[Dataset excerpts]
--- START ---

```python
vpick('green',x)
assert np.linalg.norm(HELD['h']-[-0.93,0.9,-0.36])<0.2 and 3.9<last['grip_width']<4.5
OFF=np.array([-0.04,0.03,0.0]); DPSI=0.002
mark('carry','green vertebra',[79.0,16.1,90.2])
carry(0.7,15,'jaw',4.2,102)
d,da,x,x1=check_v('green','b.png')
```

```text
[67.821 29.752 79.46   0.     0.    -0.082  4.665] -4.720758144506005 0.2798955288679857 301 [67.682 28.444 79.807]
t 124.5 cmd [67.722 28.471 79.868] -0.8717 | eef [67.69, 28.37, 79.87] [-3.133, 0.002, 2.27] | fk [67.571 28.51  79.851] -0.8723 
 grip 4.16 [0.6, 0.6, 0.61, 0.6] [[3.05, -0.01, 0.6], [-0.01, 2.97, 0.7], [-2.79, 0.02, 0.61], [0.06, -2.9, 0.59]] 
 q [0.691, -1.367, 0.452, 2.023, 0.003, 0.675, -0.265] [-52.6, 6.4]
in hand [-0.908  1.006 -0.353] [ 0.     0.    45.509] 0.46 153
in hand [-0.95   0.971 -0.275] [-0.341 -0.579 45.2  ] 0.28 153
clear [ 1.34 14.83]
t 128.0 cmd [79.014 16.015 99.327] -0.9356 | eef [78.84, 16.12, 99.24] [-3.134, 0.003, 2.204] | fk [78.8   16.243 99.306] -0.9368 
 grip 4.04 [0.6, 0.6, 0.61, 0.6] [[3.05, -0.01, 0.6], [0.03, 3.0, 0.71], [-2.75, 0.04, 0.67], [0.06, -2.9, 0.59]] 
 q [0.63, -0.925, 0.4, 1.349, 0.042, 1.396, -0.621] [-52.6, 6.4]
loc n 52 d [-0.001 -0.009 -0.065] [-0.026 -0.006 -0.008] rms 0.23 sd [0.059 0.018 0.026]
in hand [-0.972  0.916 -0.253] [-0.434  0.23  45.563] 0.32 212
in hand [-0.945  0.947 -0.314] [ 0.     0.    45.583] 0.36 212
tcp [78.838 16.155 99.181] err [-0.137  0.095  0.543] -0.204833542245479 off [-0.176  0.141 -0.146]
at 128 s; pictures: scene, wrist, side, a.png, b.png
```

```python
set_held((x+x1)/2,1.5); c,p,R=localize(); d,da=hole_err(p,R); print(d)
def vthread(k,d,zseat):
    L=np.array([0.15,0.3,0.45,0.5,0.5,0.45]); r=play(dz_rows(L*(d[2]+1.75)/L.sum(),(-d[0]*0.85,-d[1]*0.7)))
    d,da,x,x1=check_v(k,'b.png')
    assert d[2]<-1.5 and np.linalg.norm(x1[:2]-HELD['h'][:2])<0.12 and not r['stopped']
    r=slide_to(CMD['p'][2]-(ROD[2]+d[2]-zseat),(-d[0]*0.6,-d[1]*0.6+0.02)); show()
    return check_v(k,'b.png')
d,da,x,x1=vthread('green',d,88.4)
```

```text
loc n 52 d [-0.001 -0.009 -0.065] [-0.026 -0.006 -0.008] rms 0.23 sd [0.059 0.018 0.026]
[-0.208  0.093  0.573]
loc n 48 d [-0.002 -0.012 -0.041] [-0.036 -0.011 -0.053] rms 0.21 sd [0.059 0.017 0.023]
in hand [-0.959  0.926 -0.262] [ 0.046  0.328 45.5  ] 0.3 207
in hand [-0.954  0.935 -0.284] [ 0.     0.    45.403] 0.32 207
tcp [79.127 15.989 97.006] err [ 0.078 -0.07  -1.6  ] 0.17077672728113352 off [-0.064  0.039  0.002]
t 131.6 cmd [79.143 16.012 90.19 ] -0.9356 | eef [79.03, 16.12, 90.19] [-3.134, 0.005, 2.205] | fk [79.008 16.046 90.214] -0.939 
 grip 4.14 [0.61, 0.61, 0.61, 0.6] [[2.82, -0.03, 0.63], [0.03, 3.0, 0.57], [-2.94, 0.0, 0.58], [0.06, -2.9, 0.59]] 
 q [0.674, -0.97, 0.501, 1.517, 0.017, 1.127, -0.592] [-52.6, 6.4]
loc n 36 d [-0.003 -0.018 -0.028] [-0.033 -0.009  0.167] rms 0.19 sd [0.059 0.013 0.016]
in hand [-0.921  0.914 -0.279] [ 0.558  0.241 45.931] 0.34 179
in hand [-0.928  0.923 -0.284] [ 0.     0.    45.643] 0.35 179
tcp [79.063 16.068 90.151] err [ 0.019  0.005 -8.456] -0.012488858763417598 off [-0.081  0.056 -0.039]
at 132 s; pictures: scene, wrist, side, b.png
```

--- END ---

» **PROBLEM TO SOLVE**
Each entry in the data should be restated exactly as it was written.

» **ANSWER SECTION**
```python
vpick('green',x)
assert np.linalg.norm(HELD['h']-[-0.93,0.9,-0.36])<0.2 and 3.9<last['grip_width']<4.5
OFF=np.array([-0.04,0.03,0.0]); DPSI=0.002
mark('carry','green vertebra',[79.0,16.1,90.2])
carry(0.7,15,'jaw',4.2,102)
d,da,x,x1=check_v('green','b.png')
```

```text
[67.821 29.752 79.46   0.     0.    -0.082  4.665] -4.720758144506005 0.2798955288679857 301 [67.682 28.444 79.807]
t 124.5 cmd [67.722 28.471 79.868] -0.8717 | eef [67.69, 28.37, 79.87] [-3.133, 0.002, 2.27] | fk [67.571 28.51  79.851] -0.8723 
 grip 4.16 [0.6, 0.6, 0.61, 0.6] [[3.05, -0.01, 0.6], [-0.01, 2.97, 0.7], [-2.79, 0.02, 0.61], [0.06, -2.9, 0.59]] 
 q [0.691, -1.367, 0.452, 2.023, 0.003, 0.675, -0.265] [-52.6, 6.4]
in hand [-0.908  1.006 -0.353] [ 0.     0.    45.509] 0.46 153
in hand [-0.95   0.971 -0.275] [-0.341 -0.579 45.2  ] 0.28 153
clear [ 1.34 14.83]
t 128.0 cmd [79.014 16.015 99.327] -0.9356 | eef [78.84, 16.12, 99.24] [-3.134, 0.003, 2.204] | fk [78.8   16.243 99.306] -0.9368 
 grip 4.04 [0.6, 0.6, 0.61, 0.6] [[3.05, -0.01, 0.6], [0.03, 3.0, 0.71], [-2.75, 0.04, 0.67], [0.06, -2.9, 0.59]] 
 q [0.63, -0.925, 0.4, 1.349, 0.042, 1.396, -0.621] [-52.6, 6.4]
loc n 52 d [-0.001 -0.009 -0.065] [-0.026 -0.006 -0.008] rms 0.23 sd [0.059 0.018 0.026]
in hand [-0.972  0.916 -0.253] [-0.434  0.23  45.563] 0.32 212
in hand [-0.945  0.947 -0.314] [ 0.     0.    45.583] 0.36 212
tcp [78.838 16.155 99.181] err [-0.137  0.095  0.543] -0.204833542245479 off [-0.176  0.141 -0.146]
at 128 s; pictures: scene, wrist, side, a.png, b.png
```

```python
set_held((x+x1)/2,1.5); c,p,R=localize(); d,da=hole_err(p,R); print(d)
def vthread(k,d,zseat):
    L=np.array([0.15,0.3,0.45,0.5,0.5,0.45]); r=play(dz_rows(L*(d[2]+1.75)/L.sum(),(-d[0]*0.85,-d[1]*0.7)))
    d,da,x,x1=check_v(k,'b.png')
    assert d[2]<-1.5 and np.linalg.norm(x1[:2]-HELD['h'][:2])<0.12 and not r['stopped']
    r=slide_to(CMD['p'][2]-(ROD[2]+d[2]-zseat),(-d[0]*0.6,-d[1]*0.6+0.02)); show()
    return check_v(k,'b.png')
d,da,x,x1=vthread('green',d,88.4)
```

```text
loc n 52 d [-0.001 -0.009 -0.065] [-0.026 -0.006 -0.008] rms 0.23 sd [0.059 0.018 0.026]
[-0.208  0.093  0.573]
loc n 48 d [-0.002 -0.012 -0.041] [-0.036 -0.011 -0.053] rms 0.21 sd [0.059 0.017 0.023]
in hand [-0.959  0.926 -0.262] [ 0.046  0.328 45.5  ] 0.3 207
in hand [-0.954  0.935 -0.284] [ 0.     0.    45.403] 0.32 207
tcp [79.127 15.989 97.006] err [ 0.078 -0.07  -1.6  ] 0.17077672728113352 off [-0.064  0.039  0.002]
t 131.6 cmd [79.143 16.012 90.19 ] -0.9356 | eef [79.03, 16.12, 90.19] [-3.134, 0.005, 2.205] | fk [79.008 16.046 90.214] -0.939 
 grip 4.14 [0.61, 0.61, 0.61, 0.6] [[2.82, -0.03, 0.63], [0.03, 3.0, 0.57], [-2.94, 0.0, 0.58], [0.06, -2.9, 0.59]] 
 q [0.674, -0.97, 0.501, 1.517, 0.017, 1.127, -0.592] [-52.6, 6.4]
loc n 36 d [-0.003 -0.018 -0.028] [-0.033 -0.009  0.167] rms 0.19 sd [0.059 0.013 0.016]
in hand [-0.921  0.914 -0.279] [ 0.558  0.241 45.931] 0.34 179
in hand [-0.928  0.923 -0.284] [ 0.     0.    45.643] 0.35 179
tcp [79.063 16.068 90.151] err [ 0.019  0.005 -8.456] -0.012488858763417598 off [-0.081  0.056 -0.039]
at 132 s; pictures: scene, wrist, side, b.png
```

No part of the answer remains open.